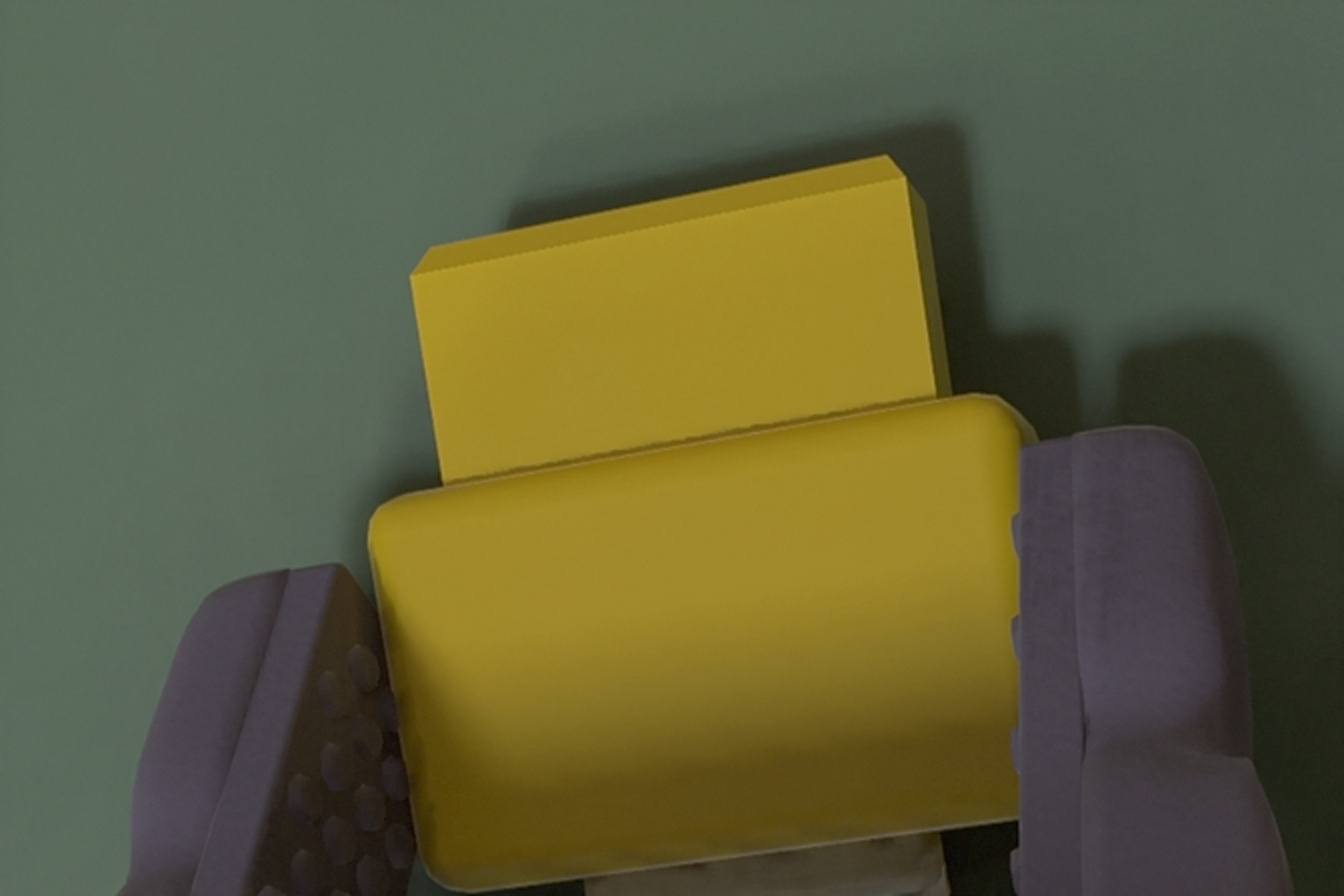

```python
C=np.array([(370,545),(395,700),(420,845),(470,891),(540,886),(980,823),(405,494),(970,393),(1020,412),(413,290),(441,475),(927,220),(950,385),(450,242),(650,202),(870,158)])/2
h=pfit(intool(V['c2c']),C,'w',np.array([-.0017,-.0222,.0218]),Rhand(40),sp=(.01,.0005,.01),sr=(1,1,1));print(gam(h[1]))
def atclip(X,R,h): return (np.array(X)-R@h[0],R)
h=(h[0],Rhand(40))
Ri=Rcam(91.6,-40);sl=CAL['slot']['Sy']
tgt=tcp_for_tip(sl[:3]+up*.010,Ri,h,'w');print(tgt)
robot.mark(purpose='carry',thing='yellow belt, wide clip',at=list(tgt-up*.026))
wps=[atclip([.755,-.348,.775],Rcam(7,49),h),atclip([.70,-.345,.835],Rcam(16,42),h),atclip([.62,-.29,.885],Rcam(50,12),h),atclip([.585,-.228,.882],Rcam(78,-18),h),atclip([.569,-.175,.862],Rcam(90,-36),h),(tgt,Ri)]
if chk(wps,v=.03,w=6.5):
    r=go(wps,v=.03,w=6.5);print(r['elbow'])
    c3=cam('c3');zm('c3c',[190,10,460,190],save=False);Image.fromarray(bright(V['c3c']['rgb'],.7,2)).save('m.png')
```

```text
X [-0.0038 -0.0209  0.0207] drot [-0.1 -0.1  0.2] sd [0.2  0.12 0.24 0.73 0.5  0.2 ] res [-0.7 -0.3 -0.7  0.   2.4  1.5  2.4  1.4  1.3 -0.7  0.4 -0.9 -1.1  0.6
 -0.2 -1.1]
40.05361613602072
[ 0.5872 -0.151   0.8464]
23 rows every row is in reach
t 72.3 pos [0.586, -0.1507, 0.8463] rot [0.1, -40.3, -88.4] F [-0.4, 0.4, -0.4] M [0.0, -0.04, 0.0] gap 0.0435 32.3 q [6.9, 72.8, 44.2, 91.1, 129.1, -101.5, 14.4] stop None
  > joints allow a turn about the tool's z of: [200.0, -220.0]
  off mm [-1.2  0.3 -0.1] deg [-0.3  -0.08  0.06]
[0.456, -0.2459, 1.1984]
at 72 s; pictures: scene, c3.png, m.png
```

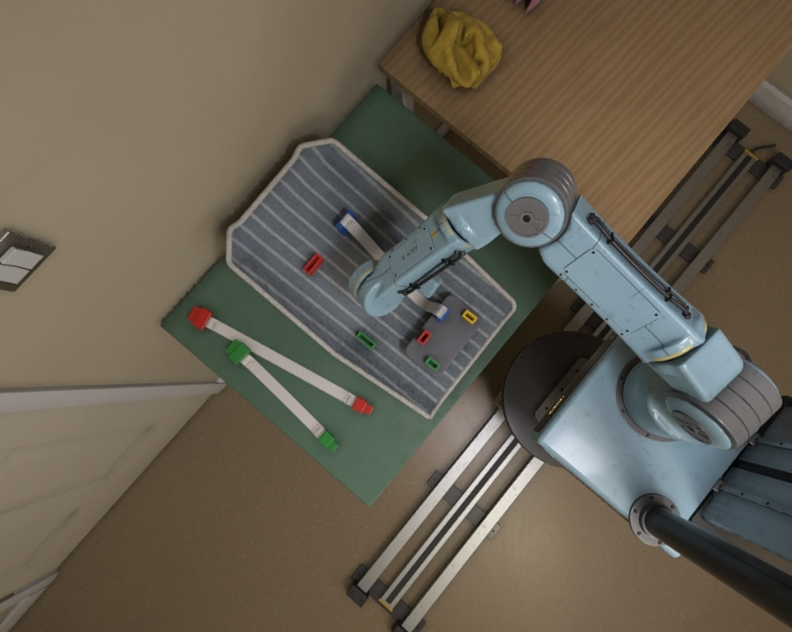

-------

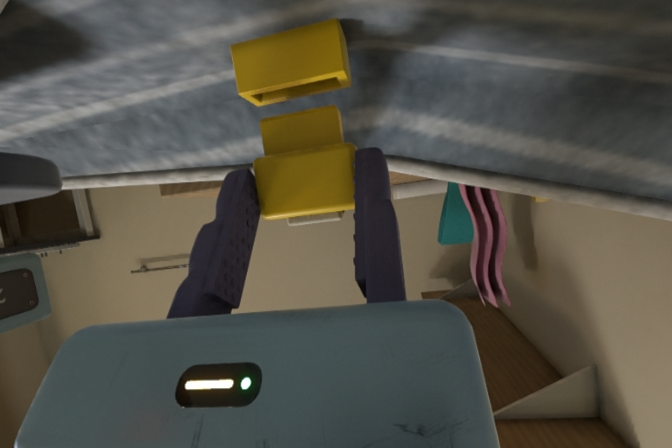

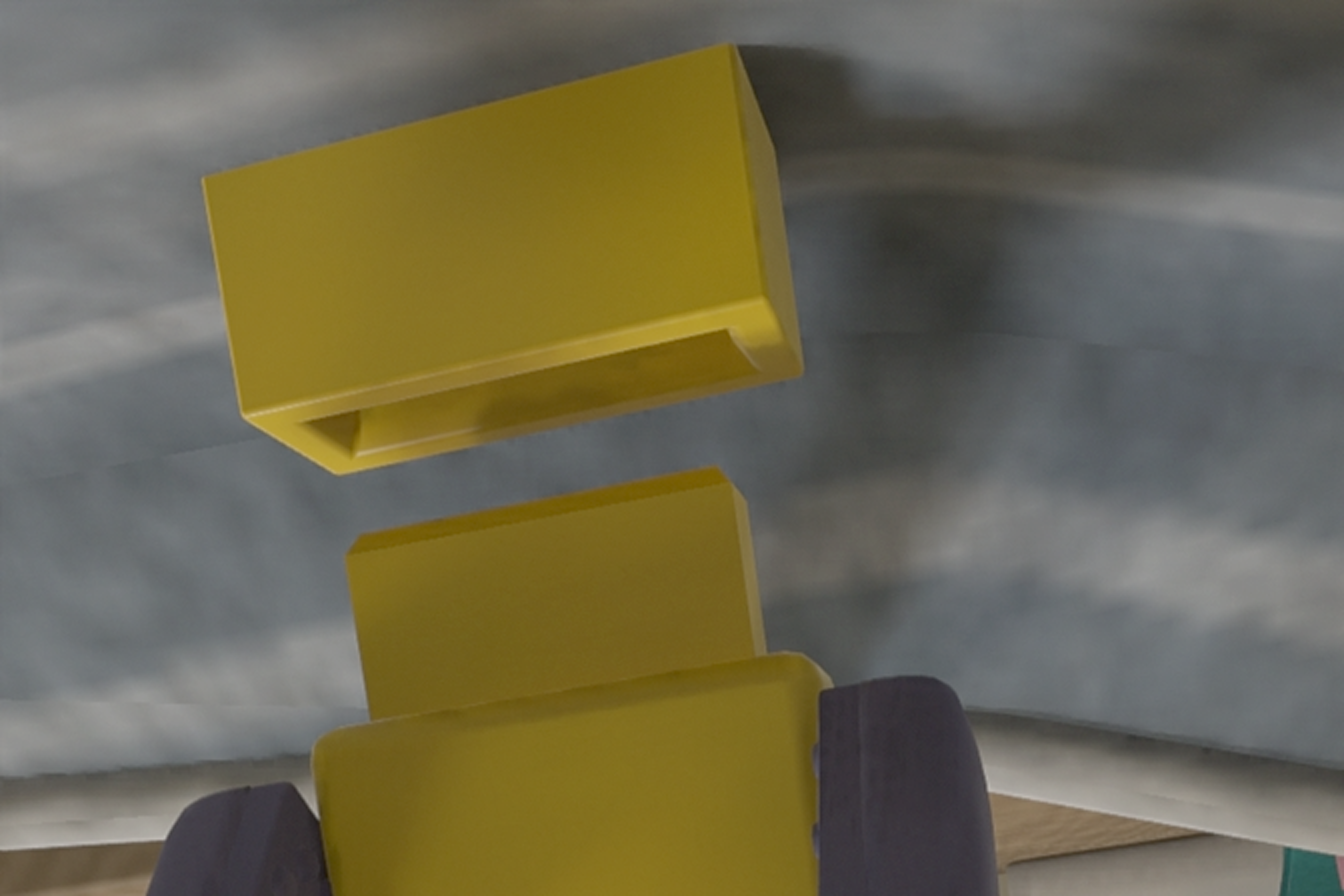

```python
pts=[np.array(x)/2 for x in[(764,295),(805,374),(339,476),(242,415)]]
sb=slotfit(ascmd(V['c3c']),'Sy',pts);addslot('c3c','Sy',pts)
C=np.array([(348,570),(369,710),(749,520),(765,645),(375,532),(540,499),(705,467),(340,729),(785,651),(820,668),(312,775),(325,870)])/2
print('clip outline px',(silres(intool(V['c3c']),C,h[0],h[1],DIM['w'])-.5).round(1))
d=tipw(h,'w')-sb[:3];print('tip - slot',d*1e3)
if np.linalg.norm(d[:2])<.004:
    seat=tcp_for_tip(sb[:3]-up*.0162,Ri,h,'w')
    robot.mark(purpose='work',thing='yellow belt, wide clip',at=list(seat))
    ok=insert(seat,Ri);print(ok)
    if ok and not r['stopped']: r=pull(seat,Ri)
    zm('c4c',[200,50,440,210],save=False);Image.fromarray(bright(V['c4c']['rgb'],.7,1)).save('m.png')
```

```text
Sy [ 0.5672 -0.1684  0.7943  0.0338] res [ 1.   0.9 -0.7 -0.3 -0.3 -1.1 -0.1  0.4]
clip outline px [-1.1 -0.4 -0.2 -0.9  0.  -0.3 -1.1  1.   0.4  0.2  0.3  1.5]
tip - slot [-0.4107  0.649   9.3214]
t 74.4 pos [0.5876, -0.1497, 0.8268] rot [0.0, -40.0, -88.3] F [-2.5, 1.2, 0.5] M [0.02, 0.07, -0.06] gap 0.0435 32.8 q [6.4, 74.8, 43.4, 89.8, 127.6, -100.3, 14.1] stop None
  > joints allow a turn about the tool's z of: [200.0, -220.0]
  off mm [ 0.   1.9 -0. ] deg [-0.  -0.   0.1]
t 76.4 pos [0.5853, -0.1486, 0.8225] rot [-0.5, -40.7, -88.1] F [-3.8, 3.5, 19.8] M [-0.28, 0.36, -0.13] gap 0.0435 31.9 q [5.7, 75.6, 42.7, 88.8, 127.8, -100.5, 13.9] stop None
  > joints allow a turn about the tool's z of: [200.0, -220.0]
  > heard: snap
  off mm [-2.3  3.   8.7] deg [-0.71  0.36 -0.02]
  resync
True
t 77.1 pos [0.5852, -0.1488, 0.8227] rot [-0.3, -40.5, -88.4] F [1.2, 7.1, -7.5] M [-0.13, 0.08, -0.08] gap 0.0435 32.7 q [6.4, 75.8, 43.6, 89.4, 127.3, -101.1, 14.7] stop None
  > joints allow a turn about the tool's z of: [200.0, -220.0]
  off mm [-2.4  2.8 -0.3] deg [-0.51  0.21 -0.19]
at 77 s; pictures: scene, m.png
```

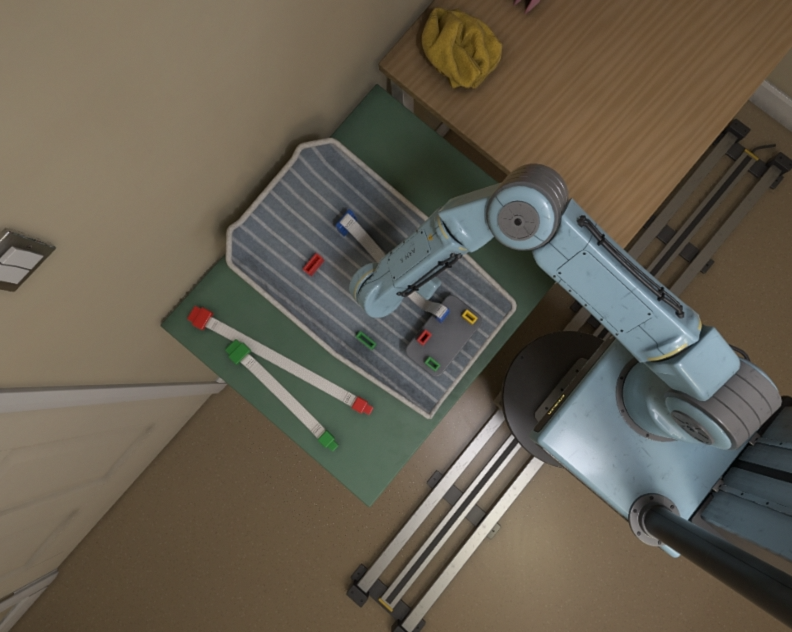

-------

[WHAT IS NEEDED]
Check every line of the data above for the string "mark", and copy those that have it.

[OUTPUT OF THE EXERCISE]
robot.mark(purpose='carry',thing='yellow belt, wide clip',at=list(tgt-up*.026))
    robot.mark(purpose='work',thing='yellow belt, wide clip',at=list(seat))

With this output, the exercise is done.